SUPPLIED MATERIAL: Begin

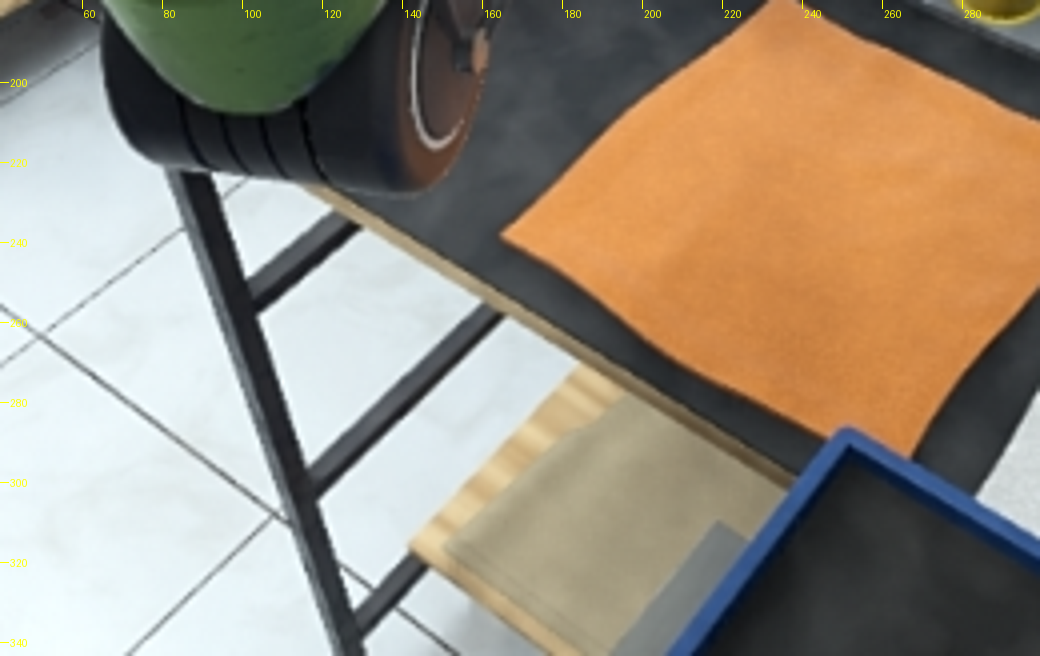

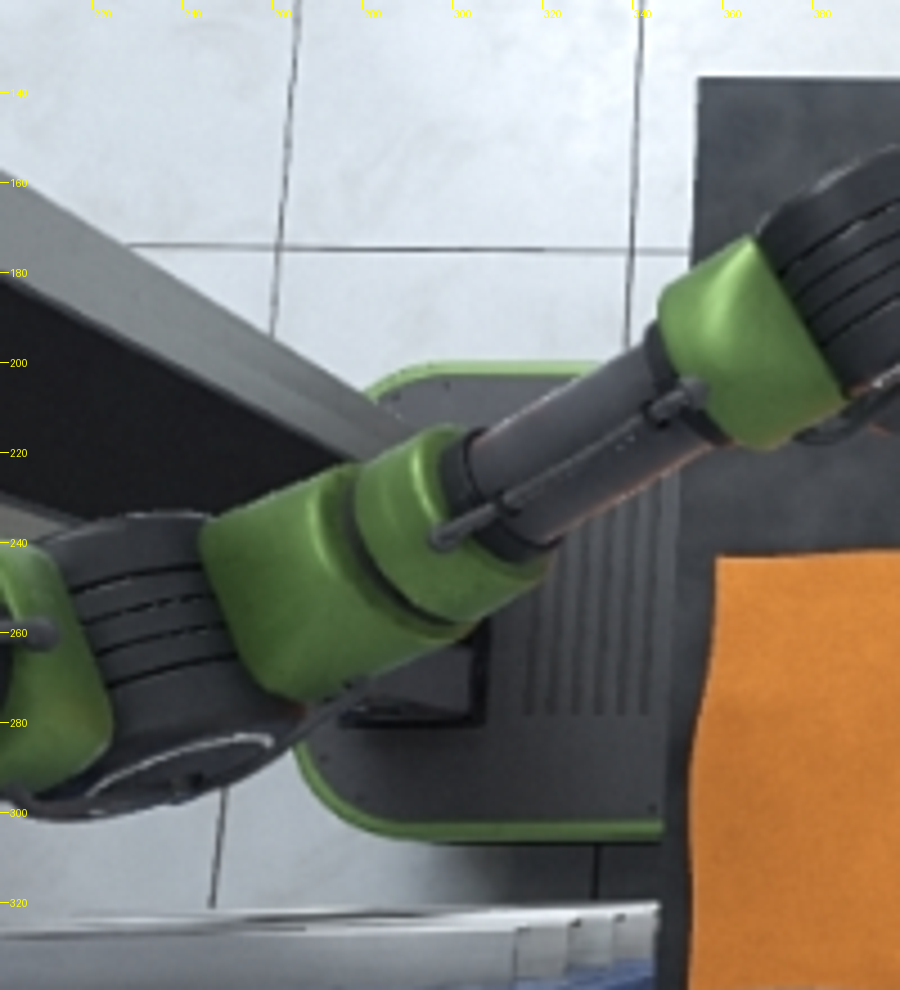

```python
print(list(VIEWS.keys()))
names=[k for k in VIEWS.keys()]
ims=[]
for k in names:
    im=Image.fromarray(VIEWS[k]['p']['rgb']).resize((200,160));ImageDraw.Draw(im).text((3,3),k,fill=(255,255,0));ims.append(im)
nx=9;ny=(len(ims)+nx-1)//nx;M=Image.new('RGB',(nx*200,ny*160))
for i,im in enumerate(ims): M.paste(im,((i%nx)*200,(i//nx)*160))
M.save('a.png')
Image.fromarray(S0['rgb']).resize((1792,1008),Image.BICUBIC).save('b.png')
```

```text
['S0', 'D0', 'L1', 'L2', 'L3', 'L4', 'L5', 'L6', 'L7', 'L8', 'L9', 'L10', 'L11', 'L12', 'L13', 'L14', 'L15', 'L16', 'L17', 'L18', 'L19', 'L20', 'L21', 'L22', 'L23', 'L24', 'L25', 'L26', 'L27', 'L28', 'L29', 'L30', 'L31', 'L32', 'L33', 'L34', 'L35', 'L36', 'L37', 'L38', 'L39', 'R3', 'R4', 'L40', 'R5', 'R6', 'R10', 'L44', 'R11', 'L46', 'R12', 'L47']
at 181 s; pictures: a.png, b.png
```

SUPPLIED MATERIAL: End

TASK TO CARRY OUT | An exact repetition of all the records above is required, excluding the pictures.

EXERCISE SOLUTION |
```python
print(list(VIEWS.keys()))
names=[k for k in VIEWS.keys()]
ims=[]
for k in names:
    im=Image.fromarray(VIEWS[k]['p']['rgb']).resize((200,160));ImageDraw.Draw(im).text((3,3),k,fill=(255,255,0));ims.append(im)
nx=9;ny=(len(ims)+nx-1)//nx;M=Image.new('RGB',(nx*200,ny*160))
for i,im in enumerate(ims): M.paste(im,((i%nx)*200,(i//nx)*160))
M.save('a.png')
Image.fromarray(S0['rgb']).resize((1792,1008),Image.BICUBIC).save('b.png')
```

```text
['S0', 'D0', 'L1', 'L2', 'L3', 'L4', 'L5', 'L6', 'L7', 'L8', 'L9', 'L10', 'L11', 'L12', 'L13', 'L14', 'L15', 'L16', 'L17', 'L18', 'L19', 'L20', 'L21', 'L22', 'L23', 'L24', 'L25', 'L26', 'L27', 'L28', 'L29', 'L30', 'L31', 'L32', 'L33', 'L34', 'L35', 'L36', 'L37', 'L38', 'L39', 'R3', 'R4', 'L40', 'R5', 'R6', 'R10', 'L44', 'R11', 'L46', 'R12', 'L47']
at 181 s; pictures: a.png, b.png
```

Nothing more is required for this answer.